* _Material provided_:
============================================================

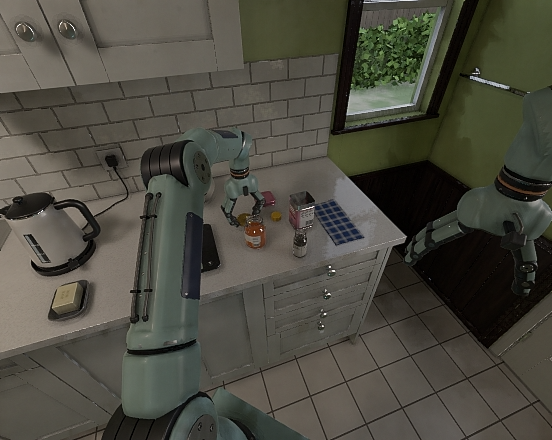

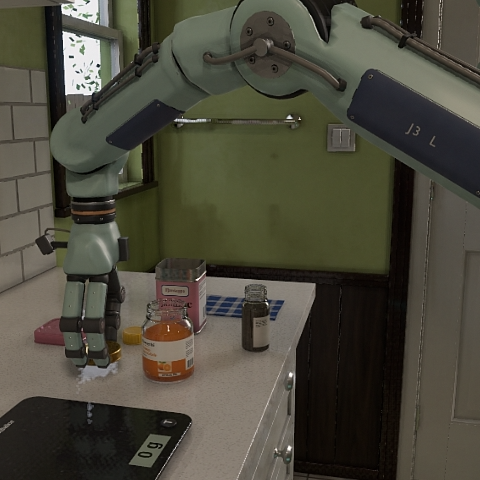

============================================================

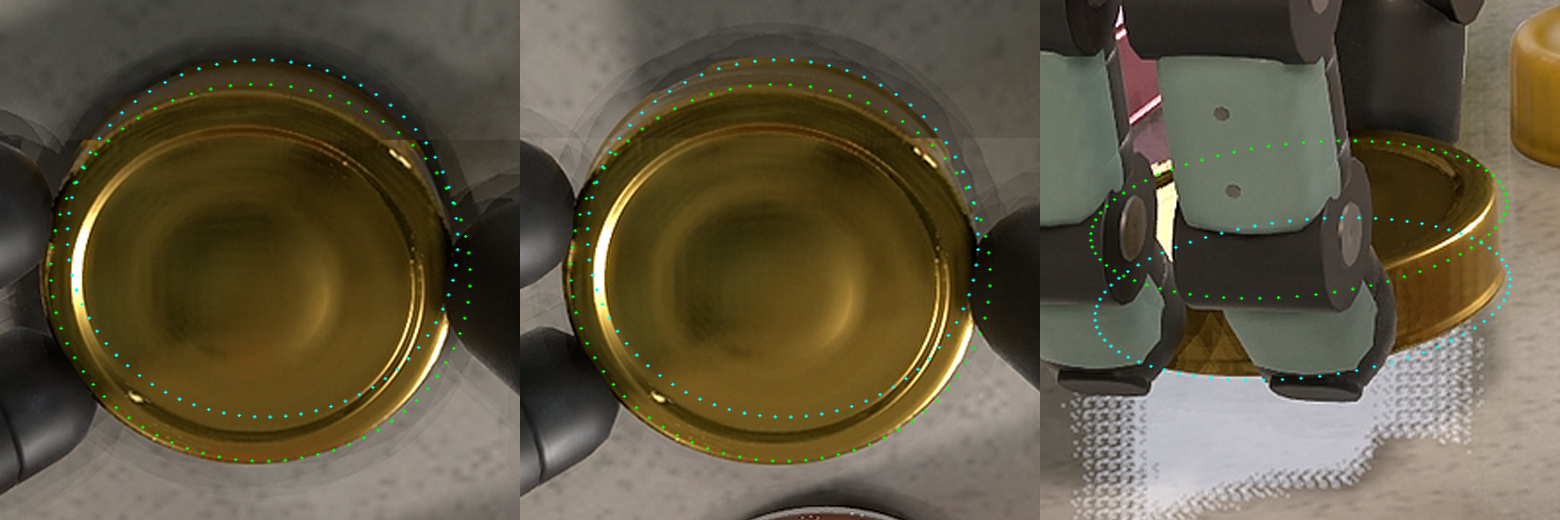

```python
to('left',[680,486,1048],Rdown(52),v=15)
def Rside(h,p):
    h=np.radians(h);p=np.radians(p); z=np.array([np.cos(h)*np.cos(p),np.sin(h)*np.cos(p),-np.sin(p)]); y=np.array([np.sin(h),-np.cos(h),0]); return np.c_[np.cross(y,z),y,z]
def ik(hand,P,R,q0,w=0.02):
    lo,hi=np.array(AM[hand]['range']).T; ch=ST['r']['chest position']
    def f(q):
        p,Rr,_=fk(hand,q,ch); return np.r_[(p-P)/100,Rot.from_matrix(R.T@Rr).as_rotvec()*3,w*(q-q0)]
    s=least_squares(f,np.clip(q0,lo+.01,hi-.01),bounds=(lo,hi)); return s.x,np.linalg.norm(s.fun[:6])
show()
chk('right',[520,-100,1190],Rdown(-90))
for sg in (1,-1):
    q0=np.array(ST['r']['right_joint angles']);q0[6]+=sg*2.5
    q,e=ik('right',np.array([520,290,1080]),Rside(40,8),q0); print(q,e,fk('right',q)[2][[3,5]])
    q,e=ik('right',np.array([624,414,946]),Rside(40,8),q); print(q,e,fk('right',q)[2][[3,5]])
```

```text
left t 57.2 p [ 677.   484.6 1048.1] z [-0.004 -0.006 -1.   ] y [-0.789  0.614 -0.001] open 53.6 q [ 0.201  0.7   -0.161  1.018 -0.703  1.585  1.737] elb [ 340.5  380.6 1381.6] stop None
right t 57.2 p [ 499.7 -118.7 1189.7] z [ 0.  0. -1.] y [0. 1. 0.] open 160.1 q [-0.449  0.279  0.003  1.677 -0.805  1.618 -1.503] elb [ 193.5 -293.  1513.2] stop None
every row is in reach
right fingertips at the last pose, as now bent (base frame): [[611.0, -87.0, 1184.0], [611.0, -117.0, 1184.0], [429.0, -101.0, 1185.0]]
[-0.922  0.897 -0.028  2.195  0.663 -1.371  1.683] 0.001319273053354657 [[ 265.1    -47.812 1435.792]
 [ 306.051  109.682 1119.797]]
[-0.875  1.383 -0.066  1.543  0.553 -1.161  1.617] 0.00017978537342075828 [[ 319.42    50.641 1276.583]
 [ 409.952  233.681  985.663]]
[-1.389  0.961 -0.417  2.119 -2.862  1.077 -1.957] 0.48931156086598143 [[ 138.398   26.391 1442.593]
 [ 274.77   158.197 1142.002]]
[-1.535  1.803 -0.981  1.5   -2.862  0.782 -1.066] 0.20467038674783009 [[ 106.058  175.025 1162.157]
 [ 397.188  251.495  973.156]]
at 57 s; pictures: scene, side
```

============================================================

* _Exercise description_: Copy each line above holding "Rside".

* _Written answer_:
def Rside(h,p):
    q,e=ik('right',np.array([520,290,1080]),Rside(40,8),q0); print(q,e,fk('right',q)[2][[3,5]])
    q,e=ik('right',np.array([624,414,946]),Rside(40,8),q); print(q,e,fk('right',q)[2][[3,5]])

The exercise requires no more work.